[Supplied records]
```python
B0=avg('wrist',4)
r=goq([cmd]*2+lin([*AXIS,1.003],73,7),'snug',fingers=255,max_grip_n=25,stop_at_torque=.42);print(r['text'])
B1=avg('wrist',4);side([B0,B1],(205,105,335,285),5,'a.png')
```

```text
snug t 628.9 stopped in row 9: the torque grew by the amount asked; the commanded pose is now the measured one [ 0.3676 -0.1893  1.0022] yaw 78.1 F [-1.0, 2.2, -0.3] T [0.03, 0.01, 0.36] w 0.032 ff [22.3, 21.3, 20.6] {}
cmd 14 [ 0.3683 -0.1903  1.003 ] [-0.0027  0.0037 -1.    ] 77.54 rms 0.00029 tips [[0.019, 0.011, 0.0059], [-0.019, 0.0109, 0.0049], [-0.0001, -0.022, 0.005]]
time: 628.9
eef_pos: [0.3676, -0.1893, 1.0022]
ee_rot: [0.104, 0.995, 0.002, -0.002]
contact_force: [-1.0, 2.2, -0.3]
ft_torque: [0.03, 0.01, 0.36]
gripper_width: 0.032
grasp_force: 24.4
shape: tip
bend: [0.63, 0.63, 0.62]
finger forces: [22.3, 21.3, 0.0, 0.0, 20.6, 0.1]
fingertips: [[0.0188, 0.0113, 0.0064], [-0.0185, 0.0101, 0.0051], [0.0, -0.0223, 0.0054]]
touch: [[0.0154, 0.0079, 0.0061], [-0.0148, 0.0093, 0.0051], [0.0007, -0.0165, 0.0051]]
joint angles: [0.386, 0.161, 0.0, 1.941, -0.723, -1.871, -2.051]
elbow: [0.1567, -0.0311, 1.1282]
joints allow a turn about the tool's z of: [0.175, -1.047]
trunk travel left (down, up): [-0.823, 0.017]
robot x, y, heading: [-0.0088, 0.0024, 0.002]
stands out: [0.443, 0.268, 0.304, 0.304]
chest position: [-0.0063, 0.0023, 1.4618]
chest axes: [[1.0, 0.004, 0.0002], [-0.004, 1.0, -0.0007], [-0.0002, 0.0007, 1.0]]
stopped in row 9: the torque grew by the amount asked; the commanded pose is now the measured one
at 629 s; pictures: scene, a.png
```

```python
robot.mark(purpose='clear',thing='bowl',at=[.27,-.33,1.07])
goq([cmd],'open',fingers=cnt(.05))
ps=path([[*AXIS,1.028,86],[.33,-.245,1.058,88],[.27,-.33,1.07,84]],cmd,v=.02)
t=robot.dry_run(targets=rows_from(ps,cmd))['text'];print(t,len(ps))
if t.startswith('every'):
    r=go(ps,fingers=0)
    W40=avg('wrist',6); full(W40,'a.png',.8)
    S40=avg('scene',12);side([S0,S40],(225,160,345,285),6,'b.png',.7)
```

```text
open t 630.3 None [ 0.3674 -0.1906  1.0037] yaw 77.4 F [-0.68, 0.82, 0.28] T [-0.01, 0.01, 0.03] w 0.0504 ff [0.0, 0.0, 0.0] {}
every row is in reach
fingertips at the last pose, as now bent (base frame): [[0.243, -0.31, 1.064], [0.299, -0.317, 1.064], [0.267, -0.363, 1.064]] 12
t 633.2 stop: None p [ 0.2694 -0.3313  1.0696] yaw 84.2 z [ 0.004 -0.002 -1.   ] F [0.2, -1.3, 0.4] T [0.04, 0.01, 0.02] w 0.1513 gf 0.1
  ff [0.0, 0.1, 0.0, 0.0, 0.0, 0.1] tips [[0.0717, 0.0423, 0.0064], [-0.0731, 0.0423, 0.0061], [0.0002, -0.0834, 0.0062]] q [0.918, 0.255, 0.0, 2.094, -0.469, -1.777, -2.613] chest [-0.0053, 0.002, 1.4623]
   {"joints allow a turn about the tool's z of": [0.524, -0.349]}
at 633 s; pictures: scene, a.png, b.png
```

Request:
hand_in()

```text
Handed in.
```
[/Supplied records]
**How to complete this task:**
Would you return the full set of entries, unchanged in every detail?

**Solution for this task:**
```python
B0=avg('wrist',4)
r=goq([cmd]*2+lin([*AXIS,1.003],73,7),'snug',fingers=255,max_grip_n=25,stop_at_torque=.42);print(r['text'])
B1=avg('wrist',4);side([B0,B1],(205,105,335,285),5,'a.png')
```

```text
snug t 628.9 stopped in row 9: the torque grew by the amount asked; the commanded pose is now the measured one [ 0.3676 -0.1893  1.0022] yaw 78.1 F [-1.0, 2.2, -0.3] T [0.03, 0.01, 0.36] w 0.032 ff [22.3, 21.3, 20.6] {}
cmd 14 [ 0.3683 -0.1903  1.003 ] [-0.0027  0.0037 -1.    ] 77.54 rms 0.00029 tips [[0.019, 0.011, 0.0059], [-0.019, 0.0109, 0.0049], [-0.0001, -0.022, 0.005]]
time: 628.9
eef_pos: [0.3676, -0.1893, 1.0022]
ee_rot: [0.104, 0.995, 0.002, -0.002]
contact_force: [-1.0, 2.2, -0.3]
ft_torque: [0.03, 0.01, 0.36]
gripper_width: 0.032
grasp_force: 24.4
shape: tip
bend: [0.63, 0.63, 0.62]
finger forces: [22.3, 21.3, 0.0, 0.0, 20.6, 0.1]
fingertips: [[0.0188, 0.0113, 0.0064], [-0.0185, 0.0101, 0.0051], [0.0, -0.0223, 0.0054]]
touch: [[0.0154, 0.0079, 0.0061], [-0.0148, 0.0093, 0.0051], [0.0007, -0.0165, 0.0051]]
joint angles: [0.386, 0.161, 0.0, 1.941, -0.723, -1.871, -2.051]
elbow: [0.1567, -0.0311, 1.1282]
joints allow a turn about the tool's z of: [0.175, -1.047]
trunk travel left (down, up): [-0.823, 0.017]
robot x, y, heading: [-0.0088, 0.0024, 0.002]
stands out: [0.443, 0.268, 0.304, 0.304]
chest position: [-0.0063, 0.0023, 1.4618]
chest axes: [[1.0, 0.004, 0.0002], [-0.004, 1.0, -0.0007], [-0.0002, 0.0007, 1.0]]
stopped in row 9: the torque grew by the amount asked; the commanded pose is now the measured one
at 629 s; pictures: scene, a.png
```

```python
robot.mark(purpose='clear',thing='bowl',at=[.27,-.33,1.07])
goq([cmd],'open',fingers=cnt(.05))
ps=path([[*AXIS,1.028,86],[.33,-.245,1.058,88],[.27,-.33,1.07,84]],cmd,v=.02)
t=robot.dry_run(targets=rows_from(ps,cmd))['text'];print(t,len(ps))
if t.startswith('every'):
    r=go(ps,fingers=0)
    W40=avg('wrist',6); full(W40,'a.png',.8)
    S40=avg('scene',12);side([S0,S40],(225,160,345,285),6,'b.png',.7)
```

```text
open t 630.3 None [ 0.3674 -0.1906  1.0037] yaw 77.4 F [-0.68, 0.82, 0.28] T [-0.01, 0.01, 0.03] w 0.0504 ff [0.0, 0.0, 0.0] {}
every row is in reach
fingertips at the last pose, as now bent (base frame): [[0.243, -0.31, 1.064], [0.299, -0.317, 1.064], [0.267, -0.363, 1.064]] 12
t 633.2 stop: None p [ 0.2694 -0.3313  1.0696] yaw 84.2 z [ 0.004 -0.002 -1.   ] F [0.2, -1.3, 0.4] T [0.04, 0.01, 0.02] w 0.1513 gf 0.1
  ff [0.0, 0.1, 0.0, 0.0, 0.0, 0.1] tips [[0.0717, 0.0423, 0.0064], [-0.0731, 0.0423, 0.0061], [0.0002, -0.0834, 0.0062]] q [0.918, 0.255, 0.0, 2.094, -0.469, -1.777, -2.613] chest [-0.0053, 0.002, 1.4623]
   {"joints allow a turn about the tool's z of": [0.524, -0.349]}
at 633 s; pictures: scene, a.png, b.png
```

Request:
hand_in()

```text
Handed in.
```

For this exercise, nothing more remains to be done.